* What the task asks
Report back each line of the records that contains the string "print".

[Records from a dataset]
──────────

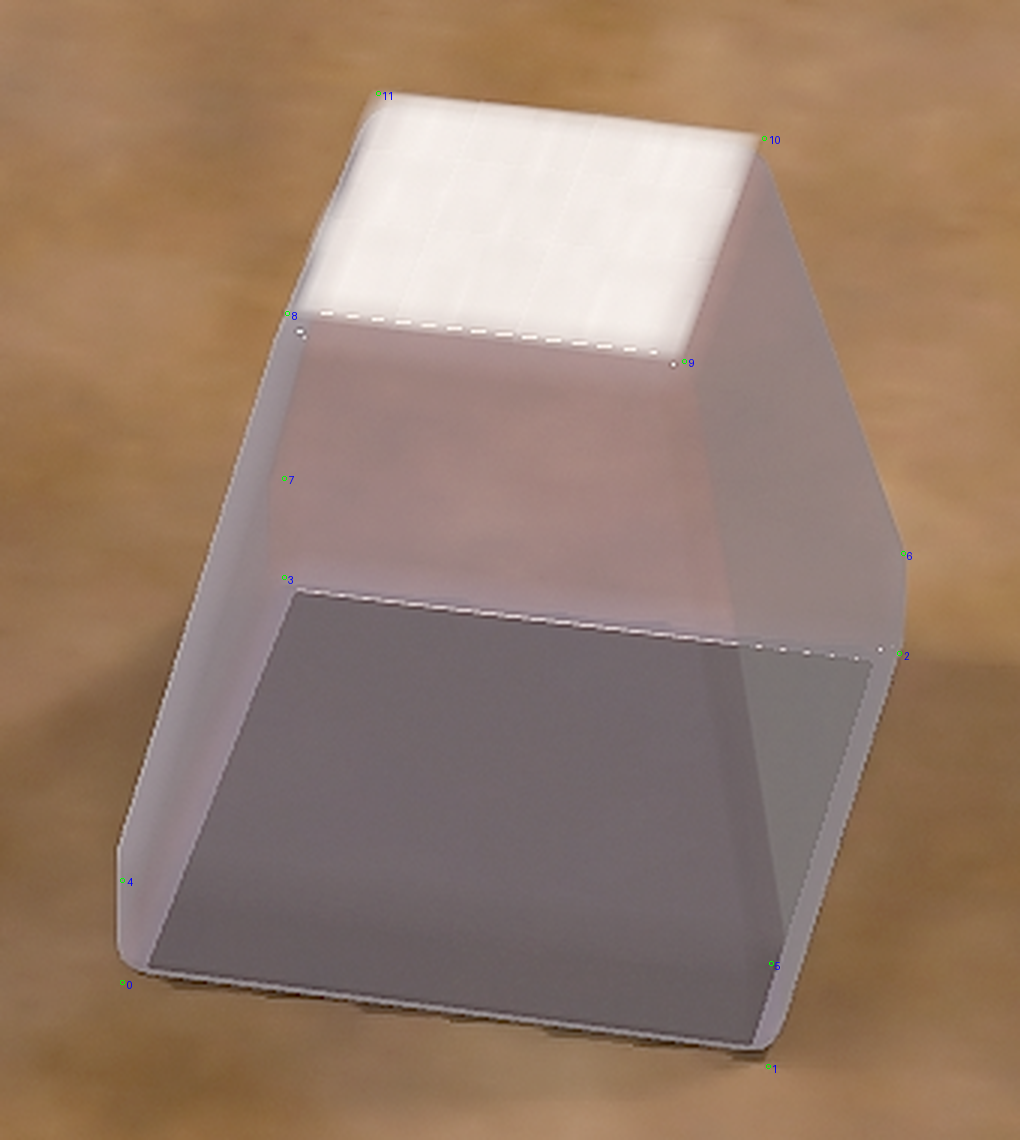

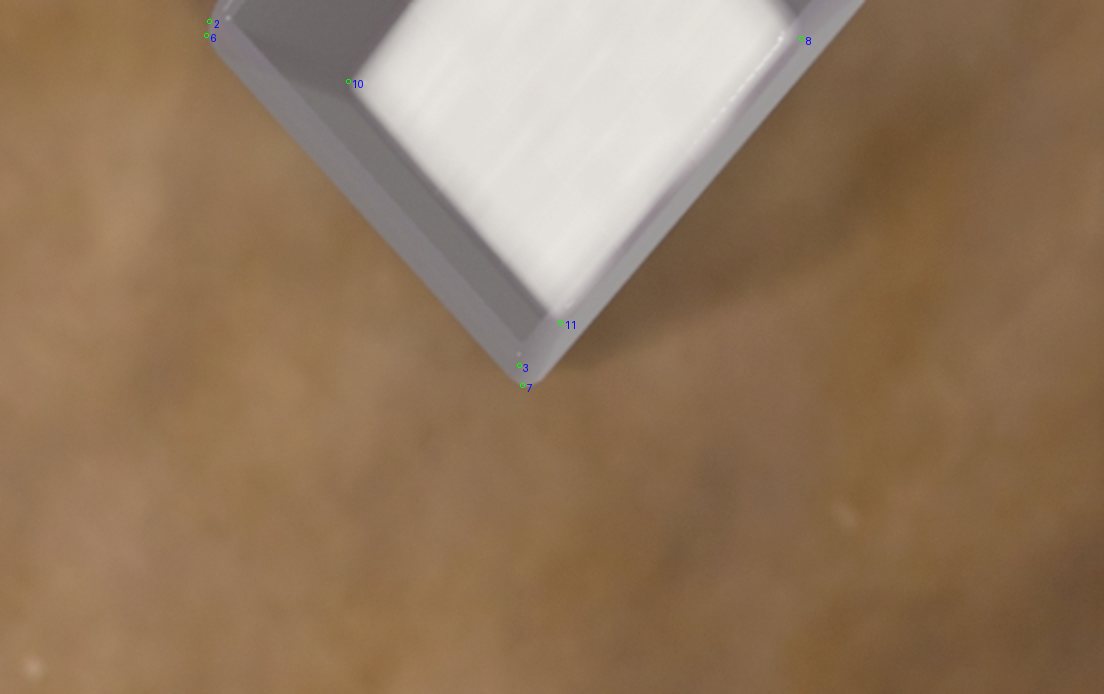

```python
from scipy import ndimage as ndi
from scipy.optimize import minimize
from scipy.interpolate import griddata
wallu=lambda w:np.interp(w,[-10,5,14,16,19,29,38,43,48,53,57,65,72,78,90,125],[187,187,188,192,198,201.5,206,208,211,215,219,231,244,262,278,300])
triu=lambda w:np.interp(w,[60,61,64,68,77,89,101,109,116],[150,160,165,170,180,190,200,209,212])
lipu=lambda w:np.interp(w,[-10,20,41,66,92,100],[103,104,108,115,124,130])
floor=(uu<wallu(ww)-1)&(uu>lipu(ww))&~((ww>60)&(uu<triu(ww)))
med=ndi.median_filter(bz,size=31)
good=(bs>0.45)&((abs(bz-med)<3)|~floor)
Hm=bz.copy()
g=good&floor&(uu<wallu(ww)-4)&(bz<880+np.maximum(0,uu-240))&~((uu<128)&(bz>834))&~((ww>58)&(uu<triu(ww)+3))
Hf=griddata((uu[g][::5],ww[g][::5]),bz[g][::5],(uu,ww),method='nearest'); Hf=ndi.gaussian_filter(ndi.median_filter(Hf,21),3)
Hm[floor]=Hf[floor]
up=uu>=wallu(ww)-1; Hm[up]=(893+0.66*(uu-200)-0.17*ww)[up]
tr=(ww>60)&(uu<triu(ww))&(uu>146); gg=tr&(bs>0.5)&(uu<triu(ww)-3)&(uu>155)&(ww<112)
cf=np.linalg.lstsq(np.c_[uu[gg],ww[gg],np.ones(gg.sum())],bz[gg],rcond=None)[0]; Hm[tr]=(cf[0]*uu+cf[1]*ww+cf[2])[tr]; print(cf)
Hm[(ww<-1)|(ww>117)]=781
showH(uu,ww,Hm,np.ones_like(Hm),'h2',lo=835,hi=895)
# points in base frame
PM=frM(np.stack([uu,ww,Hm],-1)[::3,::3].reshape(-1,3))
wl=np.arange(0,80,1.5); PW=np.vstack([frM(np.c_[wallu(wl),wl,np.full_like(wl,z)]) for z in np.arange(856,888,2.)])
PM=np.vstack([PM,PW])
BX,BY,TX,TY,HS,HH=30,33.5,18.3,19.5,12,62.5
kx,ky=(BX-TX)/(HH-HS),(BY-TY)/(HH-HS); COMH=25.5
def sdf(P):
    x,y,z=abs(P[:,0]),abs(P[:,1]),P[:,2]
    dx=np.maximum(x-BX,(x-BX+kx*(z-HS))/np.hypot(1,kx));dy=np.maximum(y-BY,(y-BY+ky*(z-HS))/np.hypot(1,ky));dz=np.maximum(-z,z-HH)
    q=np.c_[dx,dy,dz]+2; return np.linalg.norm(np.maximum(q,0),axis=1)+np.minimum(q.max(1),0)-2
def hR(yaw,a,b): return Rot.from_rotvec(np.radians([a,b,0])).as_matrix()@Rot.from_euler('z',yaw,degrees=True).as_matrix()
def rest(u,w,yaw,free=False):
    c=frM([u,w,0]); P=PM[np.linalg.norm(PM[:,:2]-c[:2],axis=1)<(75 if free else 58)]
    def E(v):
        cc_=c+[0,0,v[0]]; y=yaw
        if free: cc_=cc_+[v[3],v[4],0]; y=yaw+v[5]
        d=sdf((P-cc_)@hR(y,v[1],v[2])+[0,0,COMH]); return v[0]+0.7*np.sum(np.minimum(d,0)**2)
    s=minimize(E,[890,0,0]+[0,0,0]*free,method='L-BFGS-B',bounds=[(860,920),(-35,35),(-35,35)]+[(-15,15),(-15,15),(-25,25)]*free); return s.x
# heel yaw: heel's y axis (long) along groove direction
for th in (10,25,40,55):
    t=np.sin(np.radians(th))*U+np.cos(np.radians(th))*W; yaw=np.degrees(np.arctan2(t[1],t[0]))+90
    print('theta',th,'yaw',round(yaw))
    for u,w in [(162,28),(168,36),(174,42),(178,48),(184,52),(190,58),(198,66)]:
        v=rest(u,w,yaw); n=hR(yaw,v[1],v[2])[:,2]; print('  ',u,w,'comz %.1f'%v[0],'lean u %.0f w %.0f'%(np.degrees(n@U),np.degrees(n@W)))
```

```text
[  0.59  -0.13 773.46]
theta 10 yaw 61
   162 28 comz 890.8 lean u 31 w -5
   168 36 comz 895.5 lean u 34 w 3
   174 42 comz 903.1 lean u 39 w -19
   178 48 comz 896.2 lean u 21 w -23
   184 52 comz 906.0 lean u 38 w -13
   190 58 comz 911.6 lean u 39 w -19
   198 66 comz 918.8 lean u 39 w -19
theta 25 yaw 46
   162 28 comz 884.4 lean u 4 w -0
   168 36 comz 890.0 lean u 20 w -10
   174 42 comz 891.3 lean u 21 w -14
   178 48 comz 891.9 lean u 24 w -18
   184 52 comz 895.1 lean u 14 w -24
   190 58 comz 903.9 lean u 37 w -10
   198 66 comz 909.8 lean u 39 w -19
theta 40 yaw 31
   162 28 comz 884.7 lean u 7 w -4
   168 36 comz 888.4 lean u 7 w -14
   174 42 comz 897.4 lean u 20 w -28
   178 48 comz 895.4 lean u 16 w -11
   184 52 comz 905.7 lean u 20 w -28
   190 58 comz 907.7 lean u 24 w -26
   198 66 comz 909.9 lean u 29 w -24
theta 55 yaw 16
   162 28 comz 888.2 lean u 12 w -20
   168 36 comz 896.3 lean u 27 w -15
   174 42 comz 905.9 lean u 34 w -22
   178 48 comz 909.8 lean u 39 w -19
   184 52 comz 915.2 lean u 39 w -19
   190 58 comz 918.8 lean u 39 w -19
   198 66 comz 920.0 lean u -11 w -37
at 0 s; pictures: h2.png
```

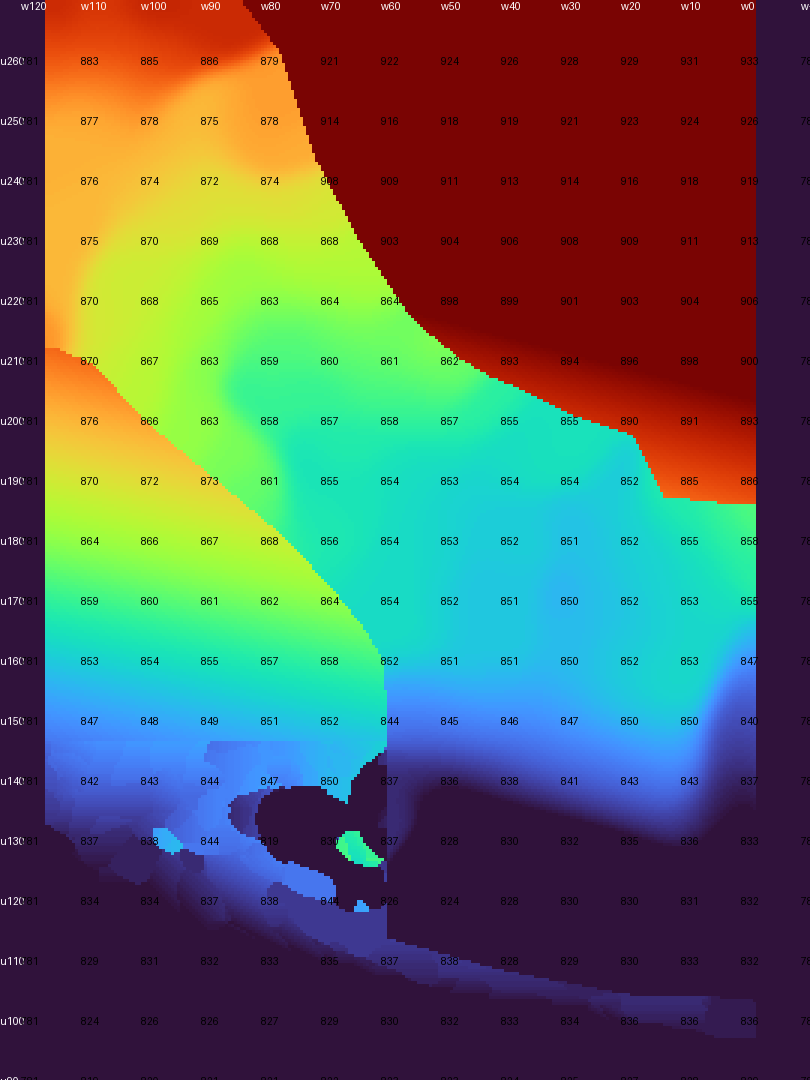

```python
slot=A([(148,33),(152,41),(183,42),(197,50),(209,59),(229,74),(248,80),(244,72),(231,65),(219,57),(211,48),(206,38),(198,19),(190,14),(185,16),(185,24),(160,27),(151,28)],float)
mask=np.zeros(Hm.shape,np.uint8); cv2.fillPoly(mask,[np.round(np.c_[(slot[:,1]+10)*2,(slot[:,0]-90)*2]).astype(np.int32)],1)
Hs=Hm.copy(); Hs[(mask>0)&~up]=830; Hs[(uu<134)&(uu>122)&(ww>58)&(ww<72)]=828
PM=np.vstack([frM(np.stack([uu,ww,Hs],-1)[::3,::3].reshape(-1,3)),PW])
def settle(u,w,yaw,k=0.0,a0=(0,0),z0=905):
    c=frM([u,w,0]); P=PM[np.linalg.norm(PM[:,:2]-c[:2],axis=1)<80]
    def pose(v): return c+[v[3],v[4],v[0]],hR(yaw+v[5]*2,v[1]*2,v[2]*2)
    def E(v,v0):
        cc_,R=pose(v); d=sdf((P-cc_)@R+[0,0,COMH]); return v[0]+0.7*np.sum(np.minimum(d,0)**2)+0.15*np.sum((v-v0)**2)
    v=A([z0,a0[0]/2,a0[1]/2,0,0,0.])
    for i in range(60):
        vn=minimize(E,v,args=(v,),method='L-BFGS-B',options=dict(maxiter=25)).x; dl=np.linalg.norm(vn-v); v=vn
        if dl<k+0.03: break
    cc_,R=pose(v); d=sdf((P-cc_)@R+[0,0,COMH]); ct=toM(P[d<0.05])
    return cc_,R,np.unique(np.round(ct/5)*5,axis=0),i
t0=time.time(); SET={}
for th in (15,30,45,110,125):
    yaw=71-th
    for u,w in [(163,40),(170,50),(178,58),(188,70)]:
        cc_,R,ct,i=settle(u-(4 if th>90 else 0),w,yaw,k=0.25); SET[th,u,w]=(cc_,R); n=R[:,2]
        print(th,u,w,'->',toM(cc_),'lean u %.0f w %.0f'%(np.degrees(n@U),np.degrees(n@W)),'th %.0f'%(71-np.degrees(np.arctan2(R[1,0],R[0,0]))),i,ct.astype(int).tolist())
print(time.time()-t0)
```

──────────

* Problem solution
cf=np.linalg.lstsq(np.c_[uu[gg],ww[gg],np.ones(gg.sum())],bz[gg],rcond=None)[0]; Hm[tr]=(cf[0]*uu+cf[1]*ww+cf[2])[tr]; print(cf)
    print('theta',th,'yaw',round(yaw))
        v=rest(u,w,yaw); n=hR(yaw,v[1],v[2])[:,2]; print('  ',u,w,'comz %.1f'%v[0],'lean u %.0f w %.0f'%(np.degrees(n@U),np.degrees(n@W)))
        print(th,u,w,'->',toM(cc_),'lean u %.0f w %.0f'%(np.degrees(n@U),np.degrees(n@W)),'th %.0f'%(71-np.degrees(np.arctan2(R[1,0],R[0,0]))),i,ct.astype(int).tolist())
print(time.time()-t0)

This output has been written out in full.